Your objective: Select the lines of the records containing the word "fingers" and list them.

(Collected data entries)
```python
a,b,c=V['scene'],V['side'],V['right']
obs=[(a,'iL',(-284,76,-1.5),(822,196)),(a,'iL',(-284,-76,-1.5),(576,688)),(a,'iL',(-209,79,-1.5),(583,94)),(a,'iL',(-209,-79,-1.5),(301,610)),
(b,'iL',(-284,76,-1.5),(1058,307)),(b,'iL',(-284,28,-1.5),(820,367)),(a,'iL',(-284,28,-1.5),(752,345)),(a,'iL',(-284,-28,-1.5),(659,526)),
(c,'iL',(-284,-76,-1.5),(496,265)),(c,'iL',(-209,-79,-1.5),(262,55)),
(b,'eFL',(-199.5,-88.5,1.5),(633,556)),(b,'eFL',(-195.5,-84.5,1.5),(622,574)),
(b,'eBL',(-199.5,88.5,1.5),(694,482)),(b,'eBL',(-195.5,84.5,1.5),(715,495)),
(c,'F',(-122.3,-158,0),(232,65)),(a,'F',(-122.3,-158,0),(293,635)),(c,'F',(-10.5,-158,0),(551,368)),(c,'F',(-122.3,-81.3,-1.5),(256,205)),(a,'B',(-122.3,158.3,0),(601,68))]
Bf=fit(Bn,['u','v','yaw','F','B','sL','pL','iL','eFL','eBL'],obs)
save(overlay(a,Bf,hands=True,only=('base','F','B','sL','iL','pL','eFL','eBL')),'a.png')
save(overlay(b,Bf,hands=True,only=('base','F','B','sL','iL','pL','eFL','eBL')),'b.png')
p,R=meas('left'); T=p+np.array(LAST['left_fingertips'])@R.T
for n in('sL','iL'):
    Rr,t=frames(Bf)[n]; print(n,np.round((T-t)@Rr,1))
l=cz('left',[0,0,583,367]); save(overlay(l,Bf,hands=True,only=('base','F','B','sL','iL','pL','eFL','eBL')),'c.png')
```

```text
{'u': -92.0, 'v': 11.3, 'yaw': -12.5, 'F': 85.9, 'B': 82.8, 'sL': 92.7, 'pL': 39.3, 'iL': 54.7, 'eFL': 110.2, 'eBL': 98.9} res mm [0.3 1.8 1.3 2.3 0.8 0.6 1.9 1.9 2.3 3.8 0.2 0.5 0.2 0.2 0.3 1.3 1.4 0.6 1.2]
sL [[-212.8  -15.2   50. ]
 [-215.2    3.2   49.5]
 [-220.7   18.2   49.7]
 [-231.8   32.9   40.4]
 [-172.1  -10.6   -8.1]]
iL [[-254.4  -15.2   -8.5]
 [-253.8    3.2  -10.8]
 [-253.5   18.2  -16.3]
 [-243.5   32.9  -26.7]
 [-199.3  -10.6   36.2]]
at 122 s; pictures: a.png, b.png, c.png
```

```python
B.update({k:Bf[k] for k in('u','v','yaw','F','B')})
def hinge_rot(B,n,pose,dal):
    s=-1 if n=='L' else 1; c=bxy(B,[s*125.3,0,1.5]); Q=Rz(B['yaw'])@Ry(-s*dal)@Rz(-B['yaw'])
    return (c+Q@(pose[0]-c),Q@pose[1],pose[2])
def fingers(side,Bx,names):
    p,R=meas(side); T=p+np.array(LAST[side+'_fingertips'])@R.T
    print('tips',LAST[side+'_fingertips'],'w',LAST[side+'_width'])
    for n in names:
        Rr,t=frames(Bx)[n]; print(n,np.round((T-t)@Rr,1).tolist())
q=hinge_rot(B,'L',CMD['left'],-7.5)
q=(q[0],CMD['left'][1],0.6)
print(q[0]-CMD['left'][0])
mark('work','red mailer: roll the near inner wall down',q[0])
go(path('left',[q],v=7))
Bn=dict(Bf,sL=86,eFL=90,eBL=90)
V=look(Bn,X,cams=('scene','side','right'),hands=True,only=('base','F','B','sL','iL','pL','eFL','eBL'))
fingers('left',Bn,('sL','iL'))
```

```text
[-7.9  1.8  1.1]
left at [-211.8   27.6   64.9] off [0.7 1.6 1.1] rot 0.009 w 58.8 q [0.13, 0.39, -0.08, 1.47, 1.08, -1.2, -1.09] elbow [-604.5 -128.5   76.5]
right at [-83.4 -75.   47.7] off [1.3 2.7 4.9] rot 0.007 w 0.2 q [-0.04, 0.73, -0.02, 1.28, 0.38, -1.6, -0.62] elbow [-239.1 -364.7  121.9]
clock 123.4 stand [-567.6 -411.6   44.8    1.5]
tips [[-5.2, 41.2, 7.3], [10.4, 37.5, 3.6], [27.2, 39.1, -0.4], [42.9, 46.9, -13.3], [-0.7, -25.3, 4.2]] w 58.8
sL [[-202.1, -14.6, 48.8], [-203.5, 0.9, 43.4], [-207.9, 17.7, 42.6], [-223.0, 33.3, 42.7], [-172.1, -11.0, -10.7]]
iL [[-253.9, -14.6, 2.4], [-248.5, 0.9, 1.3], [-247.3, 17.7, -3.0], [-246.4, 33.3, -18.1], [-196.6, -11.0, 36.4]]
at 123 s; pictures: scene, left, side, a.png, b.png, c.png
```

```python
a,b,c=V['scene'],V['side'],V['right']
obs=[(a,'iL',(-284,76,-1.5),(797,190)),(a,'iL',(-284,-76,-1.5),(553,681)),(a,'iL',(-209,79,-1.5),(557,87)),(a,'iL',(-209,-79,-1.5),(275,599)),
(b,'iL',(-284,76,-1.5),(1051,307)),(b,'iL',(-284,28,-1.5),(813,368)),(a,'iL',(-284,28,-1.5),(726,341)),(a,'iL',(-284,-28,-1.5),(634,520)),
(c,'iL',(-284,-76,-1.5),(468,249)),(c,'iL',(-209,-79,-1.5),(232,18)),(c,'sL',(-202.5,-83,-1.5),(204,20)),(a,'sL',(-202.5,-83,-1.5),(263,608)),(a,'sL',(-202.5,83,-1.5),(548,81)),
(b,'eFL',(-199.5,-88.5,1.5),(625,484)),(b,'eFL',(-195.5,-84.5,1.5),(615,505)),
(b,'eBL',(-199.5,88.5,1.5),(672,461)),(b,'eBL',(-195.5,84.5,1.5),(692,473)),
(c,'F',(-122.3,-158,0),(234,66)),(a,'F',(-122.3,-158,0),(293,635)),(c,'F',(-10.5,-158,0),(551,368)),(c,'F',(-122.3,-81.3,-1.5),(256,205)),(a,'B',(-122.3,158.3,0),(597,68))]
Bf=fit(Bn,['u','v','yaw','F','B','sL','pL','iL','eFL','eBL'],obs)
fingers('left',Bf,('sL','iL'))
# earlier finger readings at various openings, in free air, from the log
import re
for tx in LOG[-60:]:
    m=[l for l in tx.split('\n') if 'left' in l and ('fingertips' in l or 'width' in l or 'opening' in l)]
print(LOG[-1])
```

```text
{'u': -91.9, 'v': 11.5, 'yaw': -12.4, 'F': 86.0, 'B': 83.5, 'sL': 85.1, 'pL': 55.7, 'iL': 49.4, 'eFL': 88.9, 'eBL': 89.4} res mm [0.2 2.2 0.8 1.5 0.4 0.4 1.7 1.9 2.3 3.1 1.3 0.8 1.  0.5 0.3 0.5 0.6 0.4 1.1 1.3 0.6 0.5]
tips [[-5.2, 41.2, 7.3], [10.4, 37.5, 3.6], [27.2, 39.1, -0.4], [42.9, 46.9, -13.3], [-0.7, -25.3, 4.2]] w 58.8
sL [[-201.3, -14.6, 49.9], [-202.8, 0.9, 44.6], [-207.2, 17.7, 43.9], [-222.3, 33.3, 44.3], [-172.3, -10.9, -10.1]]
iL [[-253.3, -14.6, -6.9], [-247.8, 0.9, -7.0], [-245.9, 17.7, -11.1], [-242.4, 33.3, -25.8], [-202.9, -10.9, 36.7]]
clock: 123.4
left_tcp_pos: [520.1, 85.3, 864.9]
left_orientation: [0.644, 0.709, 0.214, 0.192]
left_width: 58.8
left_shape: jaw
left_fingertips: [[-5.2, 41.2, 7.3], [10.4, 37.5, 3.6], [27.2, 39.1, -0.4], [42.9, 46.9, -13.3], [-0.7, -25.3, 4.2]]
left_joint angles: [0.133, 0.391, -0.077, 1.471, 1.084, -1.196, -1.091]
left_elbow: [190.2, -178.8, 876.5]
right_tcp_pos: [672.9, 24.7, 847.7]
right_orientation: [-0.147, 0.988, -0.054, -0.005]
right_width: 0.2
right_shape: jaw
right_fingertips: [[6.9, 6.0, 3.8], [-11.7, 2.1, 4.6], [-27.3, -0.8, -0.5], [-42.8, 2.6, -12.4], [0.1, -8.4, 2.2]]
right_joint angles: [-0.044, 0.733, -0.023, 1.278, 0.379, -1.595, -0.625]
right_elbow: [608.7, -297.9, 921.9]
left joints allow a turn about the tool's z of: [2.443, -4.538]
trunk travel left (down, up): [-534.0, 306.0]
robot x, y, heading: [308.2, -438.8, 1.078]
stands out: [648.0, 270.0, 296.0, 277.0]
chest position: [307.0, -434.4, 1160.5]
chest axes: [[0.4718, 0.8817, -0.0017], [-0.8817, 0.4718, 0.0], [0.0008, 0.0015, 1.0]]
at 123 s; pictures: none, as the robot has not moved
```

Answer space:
def fingers(side,Bx,names):
fingers('left',Bn,('sL','iL'))
fingers('left',Bf,('sL','iL'))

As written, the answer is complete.